All joking aside, MREs are an incredibly social food. Most contain an entree, a sidedish, a dessert, a snack, and a drink. Only one or two of these things will be edible to you (or you've gotten the only meal that anyone seems to feel is entirely good: The Chilimac. This is an anomaly, also no good for me because I don't like the entree--everything else on the menu rocks, though), the rest will either be disgusting or something you personally hate. You can, if you're hungry enough and alone, give up on your pickiness and just eat what you get. But I believe part of the point of the MRE (or an important side effect, since the main point was probably to make a meal that you could quickly eat a little bit of, work or get into a firefight, and then eat a little more of when the action dies down without it spoiling or spilling) is to build unit cohesion by forcing you to sit with the rest of your flight and trade food pouches to build an edible MRE (unless you got the cheese omelet, then you're shit out of luck. Though you probably will attract a crowd as it is such a legendarily disgusting entree that people will want to see your face when you eat it.)
Ragnell also has some good things to say about superheroes, especially Wonder Woman.

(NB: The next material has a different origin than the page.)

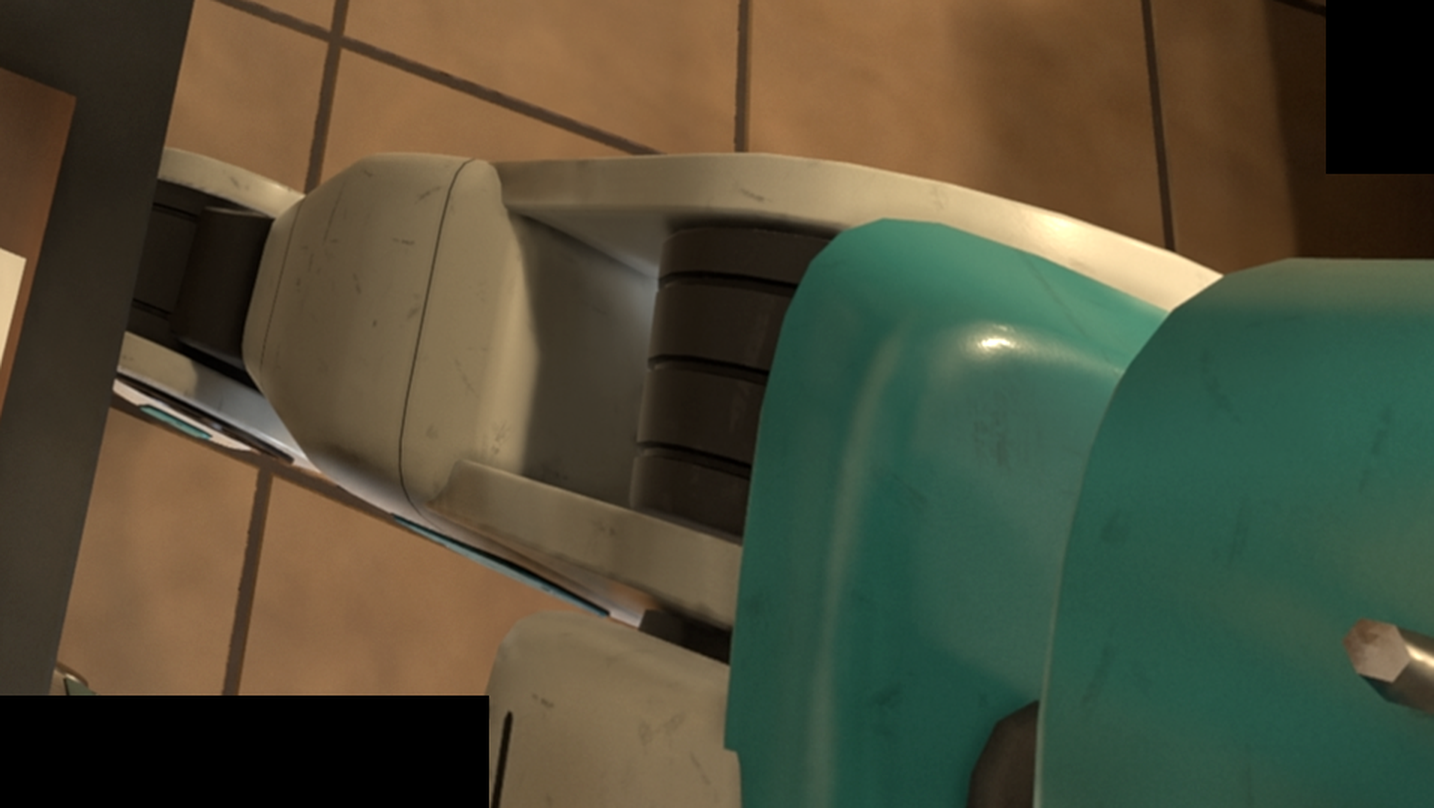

That Lou Reed, such a nice young man:
We chatted for a while, and she asked me what my favorite music was. I said the Velvet Underground — assuming, of course, she'd have no clue who they were. Her face lit up and she said, You mean Lou Reed's band???? It turned out she was the cleaning lady for Lou's dorm when he was at Syracuse, and she LOVED him. She said he was the sweetest of all the boys in the dorm, the most well-mannered and the kindest to her. She'd bake cakes and treats for him, and when he left college he would write to her. She said they still corresponded.
M.I.A.'s video for her new song “Born Free” is a well-crafted, harrowing political allegory well worth ten minutes of your time. I warn you: it's scary, gruesome and, as they say, “not safe to watch at work;” if you can't watch that sort of thing, check out Jezebel's synopsis.
It's better if you see it without having the surprise spoiled. But unhappily—and of course this is the point—the surprise isn't, fundamentally, surprising. Just like Zbigniew Libera's Lego kit, it is simultaneously absurd yet familiar, and that terrible familiarity is the point.